I first heard the songs around the summer of 1971 at the Euphoria Music Emporium, a record/head shop in my hometown of Danville, Va. My best friend and I were regulars and owner Steve Wilson motioned for us to step to the turntable one afternoon, saying he wanted us to listen to the strangest album he had ever heard. He played us “Swamp Witch,” and the chorus stuck in my head for days.


The stark photo on the cover was black and white and none of these guys looked like any rock band I’d ever seen. The short man in the middle could pass for a banker or a college professor and was wearing Buddy Holly glasses. He was flanked by a scruffy looking dude dressed like a house painter and a tall teenager in an ill-fitting hat who looked strangely out of place.

Copies of the album sat in the store on consignment for several months, but there were few takers.

Paul Talley Senior Portrait, 1970

Paul Talley Senior Portrait, 1970

I had all but forgotten about it until I chanced upon a water-damaged copy at a yard sale 20 years later. But the jacket yielded few clues and my search for the band’s origins continued for another 20 years, when a blog posting led me to the group’s surviving songwriter and the man who recorded the album, both linked by a tiny town in the Blue Ridge Mountains.

While Floyd, Va. has become a regional destination for bluegrass music and a large counter-culture movement, the town of today bears little resemblance to the Floyd where the members of Virgil Caine — Roger Mannon, Larry Janney, Eddie Eanes and Paul Talley — grew up in the sixties. Jim Scott moved to Southwest Virginia from Connecticut in 1966. All attended Floyd County High — the only high school in the County, which today has a population of just 15,000 — in a community where Talley says “everybody knows everybody.”  Mannon, Eanes and Scott graduated in 1968, Janney and Talley two years later.

Paul Talley (right) with the Electric Theater

Paul Talley (right) with the Electric Theater

Paul knew Larry casually in elementary school, but the two became fast friends in 8th grade when Larry ended up with two tickets to a Beach Boys concert and asked Paul to tag along. At the time, Paul was learning the guitar and Larry was already playing. When Jim moved to Floyd, he joined the Crypt Kickers with Larry, who also played the drums. As Scott recalls, his involvement started when “one of the guys in the band brought his guitar on the bus one day and we started playing songs and he said: ‘Hey, you can play. Could you join us?’ And so we kind of played around and just a little garage band and did some local rock and roll at the time, the Beatles and that sort of thing that was popular for dances. And seems like we played a couple of sock hops up at the high school and we may have played either a senior dance or a prom up there as well. This would’ve been around 1966-’67.” Scott was in school with the other three and would later play bass on the album, but says he “barely knew them” then.

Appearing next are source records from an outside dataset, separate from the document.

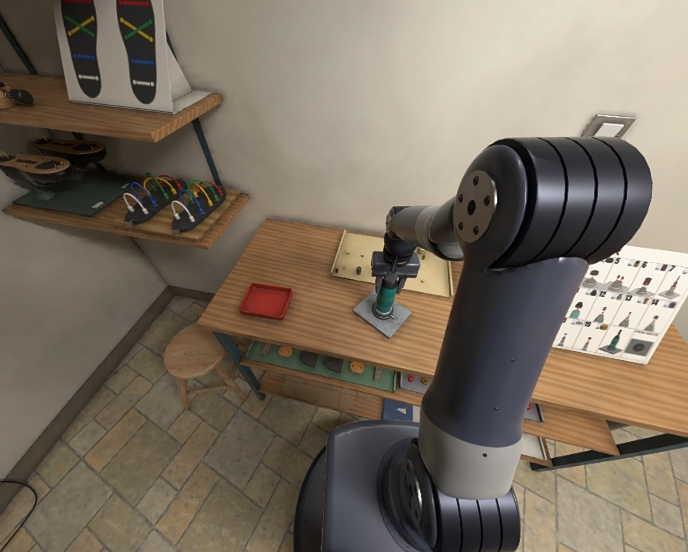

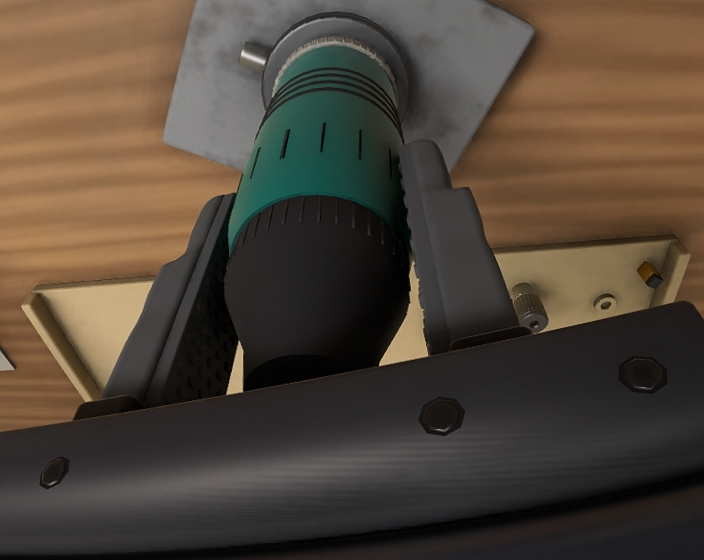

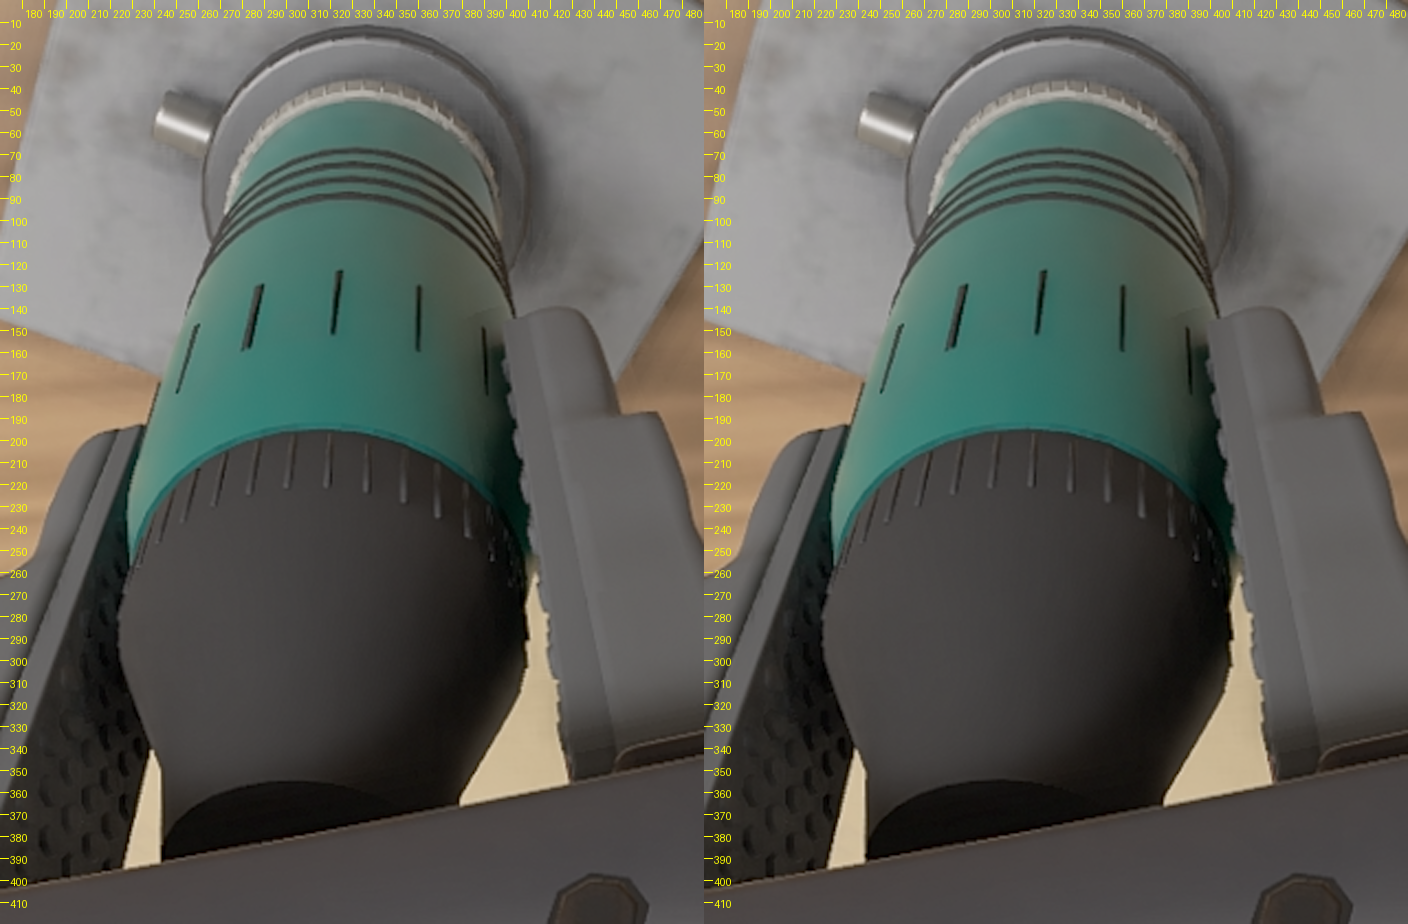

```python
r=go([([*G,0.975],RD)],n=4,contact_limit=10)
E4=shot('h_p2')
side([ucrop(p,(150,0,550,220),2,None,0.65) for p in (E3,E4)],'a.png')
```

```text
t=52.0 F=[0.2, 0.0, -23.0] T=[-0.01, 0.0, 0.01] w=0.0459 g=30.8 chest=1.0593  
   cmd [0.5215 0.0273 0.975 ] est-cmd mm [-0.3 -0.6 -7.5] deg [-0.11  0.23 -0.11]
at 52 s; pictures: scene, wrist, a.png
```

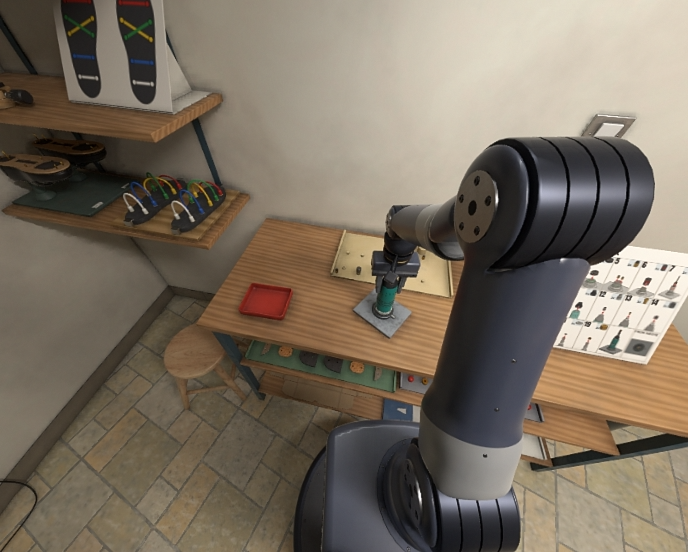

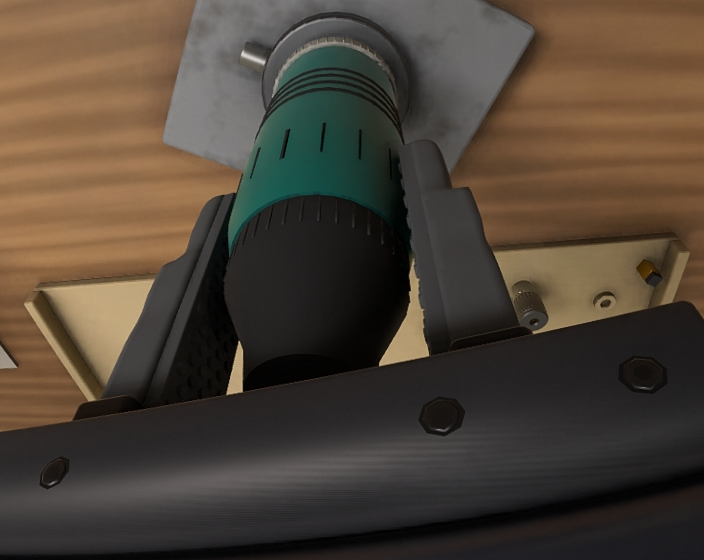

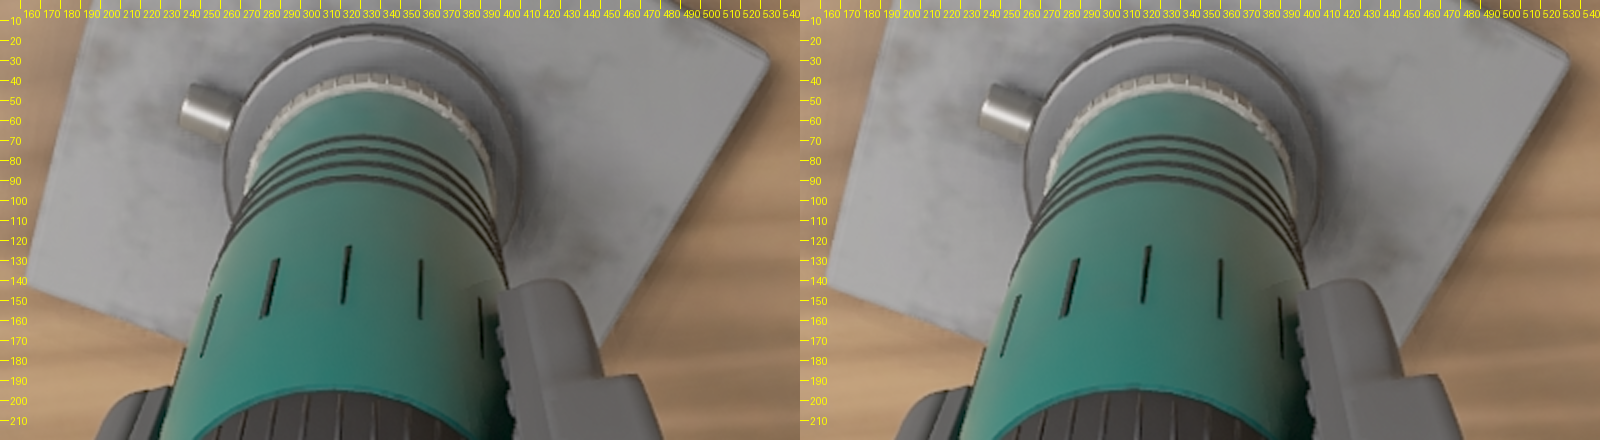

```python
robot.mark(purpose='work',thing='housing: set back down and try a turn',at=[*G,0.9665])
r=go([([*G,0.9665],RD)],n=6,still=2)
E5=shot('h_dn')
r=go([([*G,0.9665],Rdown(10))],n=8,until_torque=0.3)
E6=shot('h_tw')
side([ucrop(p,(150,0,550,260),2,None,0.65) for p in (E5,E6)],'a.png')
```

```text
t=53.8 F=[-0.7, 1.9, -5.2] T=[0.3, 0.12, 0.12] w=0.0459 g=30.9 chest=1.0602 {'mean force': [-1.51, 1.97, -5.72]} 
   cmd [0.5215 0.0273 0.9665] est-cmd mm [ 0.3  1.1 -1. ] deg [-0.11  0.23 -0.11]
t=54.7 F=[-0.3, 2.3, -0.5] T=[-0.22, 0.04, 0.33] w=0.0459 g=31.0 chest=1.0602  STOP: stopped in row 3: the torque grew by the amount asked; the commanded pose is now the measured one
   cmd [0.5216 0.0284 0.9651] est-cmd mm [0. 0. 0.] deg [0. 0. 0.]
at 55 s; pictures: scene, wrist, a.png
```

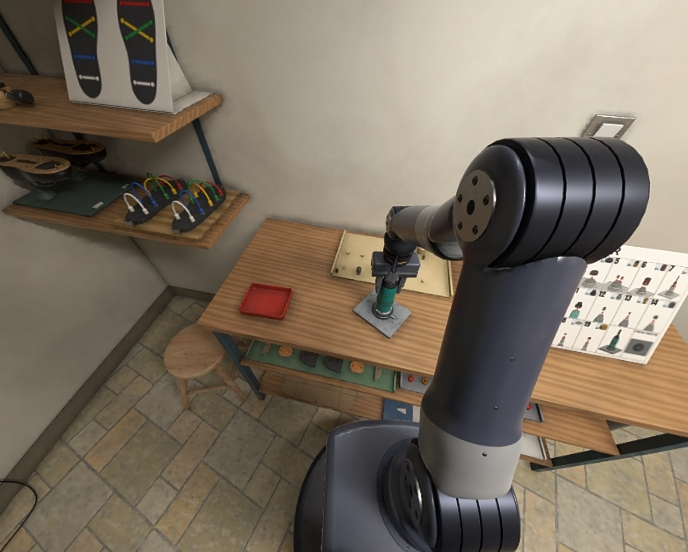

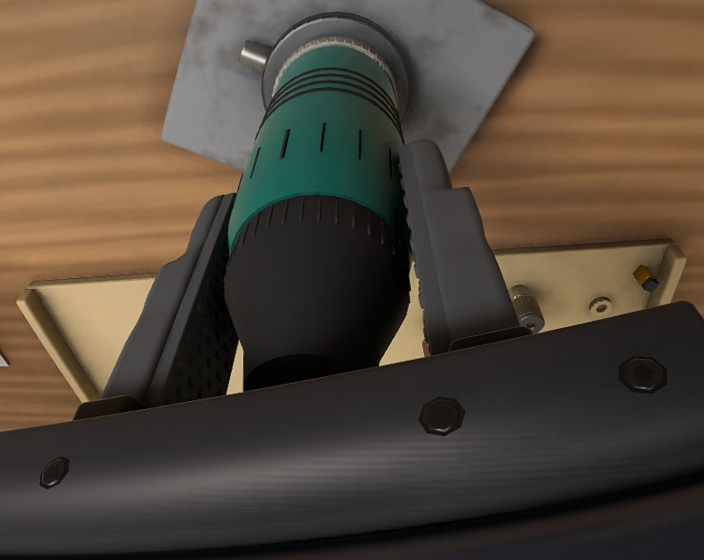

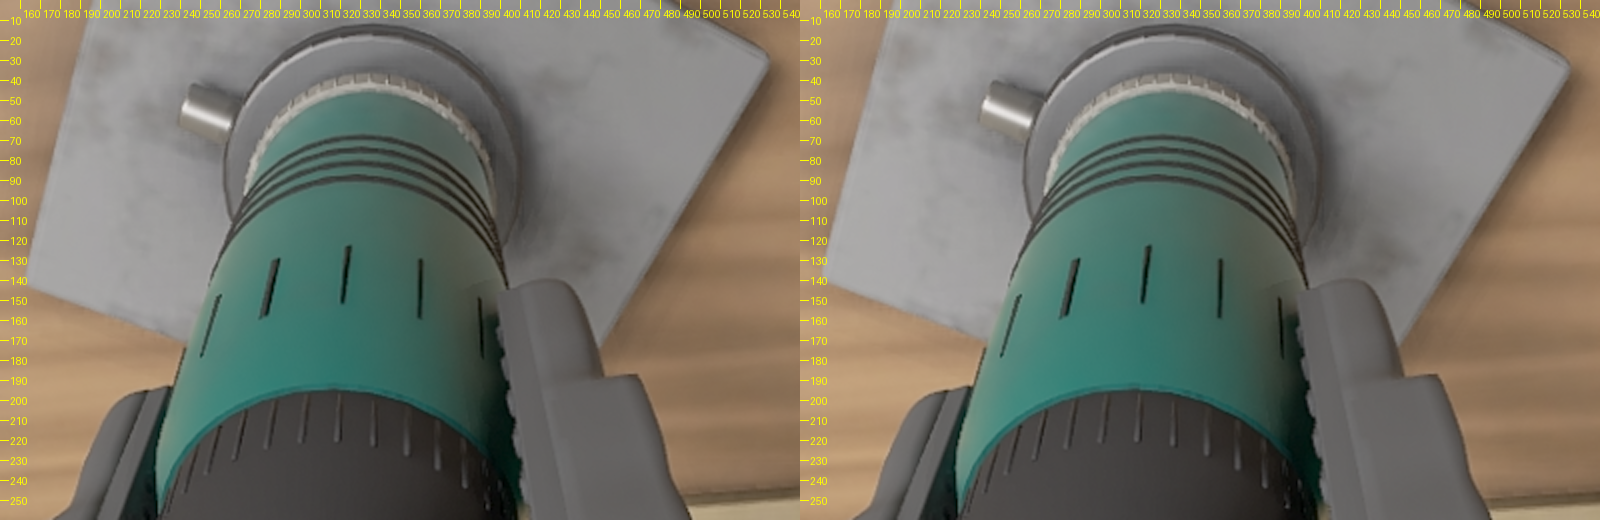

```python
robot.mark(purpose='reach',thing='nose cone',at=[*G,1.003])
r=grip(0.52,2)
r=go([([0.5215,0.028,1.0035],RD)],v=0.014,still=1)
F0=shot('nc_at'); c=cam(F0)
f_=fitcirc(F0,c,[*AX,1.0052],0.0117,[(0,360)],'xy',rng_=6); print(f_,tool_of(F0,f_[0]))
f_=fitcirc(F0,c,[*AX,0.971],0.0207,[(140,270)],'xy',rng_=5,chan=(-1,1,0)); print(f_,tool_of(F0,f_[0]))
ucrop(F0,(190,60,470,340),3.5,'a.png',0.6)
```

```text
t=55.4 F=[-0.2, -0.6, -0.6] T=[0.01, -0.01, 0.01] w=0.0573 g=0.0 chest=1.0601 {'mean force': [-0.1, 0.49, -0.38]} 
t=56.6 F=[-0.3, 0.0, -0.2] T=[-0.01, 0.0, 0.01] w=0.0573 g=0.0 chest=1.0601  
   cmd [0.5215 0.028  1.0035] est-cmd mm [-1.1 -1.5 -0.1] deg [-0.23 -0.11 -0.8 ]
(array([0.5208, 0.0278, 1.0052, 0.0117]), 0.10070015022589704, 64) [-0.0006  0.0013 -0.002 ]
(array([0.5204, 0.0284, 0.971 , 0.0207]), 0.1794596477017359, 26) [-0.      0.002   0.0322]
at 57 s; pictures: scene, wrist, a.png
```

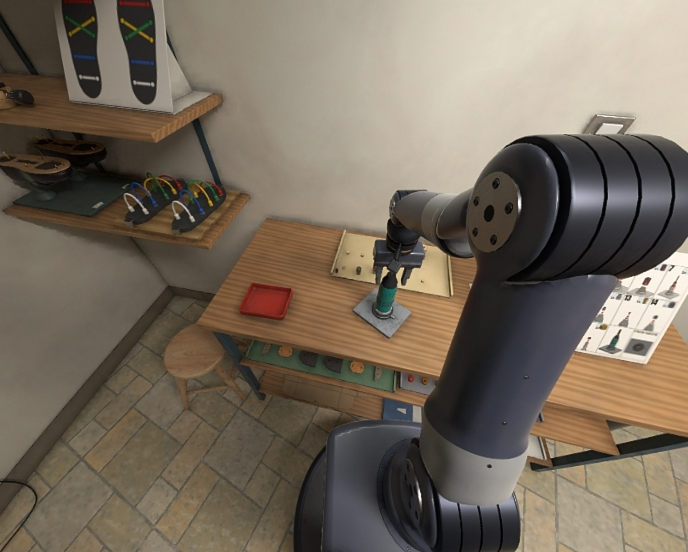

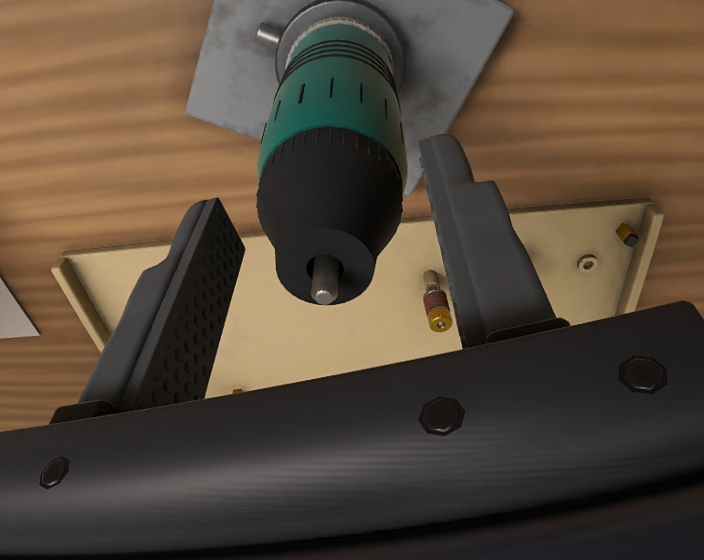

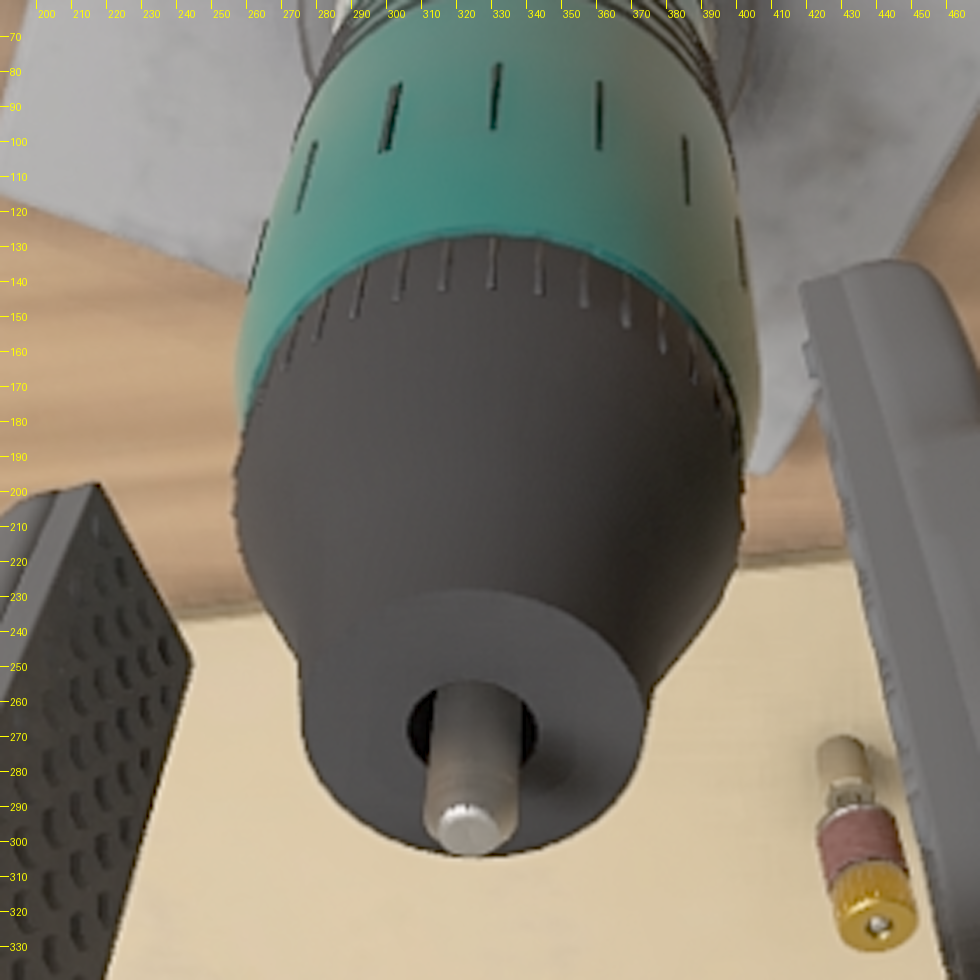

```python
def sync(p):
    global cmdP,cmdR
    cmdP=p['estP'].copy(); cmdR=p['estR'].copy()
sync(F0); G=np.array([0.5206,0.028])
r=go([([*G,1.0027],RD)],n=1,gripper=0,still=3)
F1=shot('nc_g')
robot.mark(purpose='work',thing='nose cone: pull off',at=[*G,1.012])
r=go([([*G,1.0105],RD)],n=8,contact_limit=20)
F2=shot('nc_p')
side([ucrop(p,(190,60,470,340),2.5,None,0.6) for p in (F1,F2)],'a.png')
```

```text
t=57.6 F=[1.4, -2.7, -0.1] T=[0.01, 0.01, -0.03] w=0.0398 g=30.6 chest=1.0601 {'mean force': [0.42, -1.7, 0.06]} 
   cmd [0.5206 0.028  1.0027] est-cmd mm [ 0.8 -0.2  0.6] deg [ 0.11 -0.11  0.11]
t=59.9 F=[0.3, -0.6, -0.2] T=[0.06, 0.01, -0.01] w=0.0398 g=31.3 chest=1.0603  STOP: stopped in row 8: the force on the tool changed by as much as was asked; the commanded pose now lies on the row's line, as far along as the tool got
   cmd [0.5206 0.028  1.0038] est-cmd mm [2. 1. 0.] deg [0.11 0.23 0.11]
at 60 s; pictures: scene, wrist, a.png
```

Talley, who engineered the album, played rhythm guitar in another Floyd band, “The Electric Theater,” a seven-piece group with horns.


Mannon played on the basketball team but is best remembered for the poetry he wrote for the school magazine.


Eddie Eanes, who died in 1995, co-wrote almost all of the songs on the album and is listed as the sole writer of one of the LP’s most memorable tracks, “Swamp Witch,” although Mannon says the group added the refrain without his knowledge. Roger says the two were best friends in high school and Eddie took up guitar when the Beatles hit. The pair collaborated on songs but Roger says that “about the time we were ready to do something, he finished school and moved away.”

Eddie Eanes, 1968

Eddie Eanes, 1968

After graduation, Eddie moved for a job to Maryland and later to New Orleans. Roger recalls that one of those early jobs was the inspiration for “Swamp Witch,”  which was about voodoo and his time “on an oil rig (where) he got in a lot of that Southern Louisiana kind of backdrop with the Bayous and the country down there and that was primarily inspired by his time being down there, right after he left Floyd.”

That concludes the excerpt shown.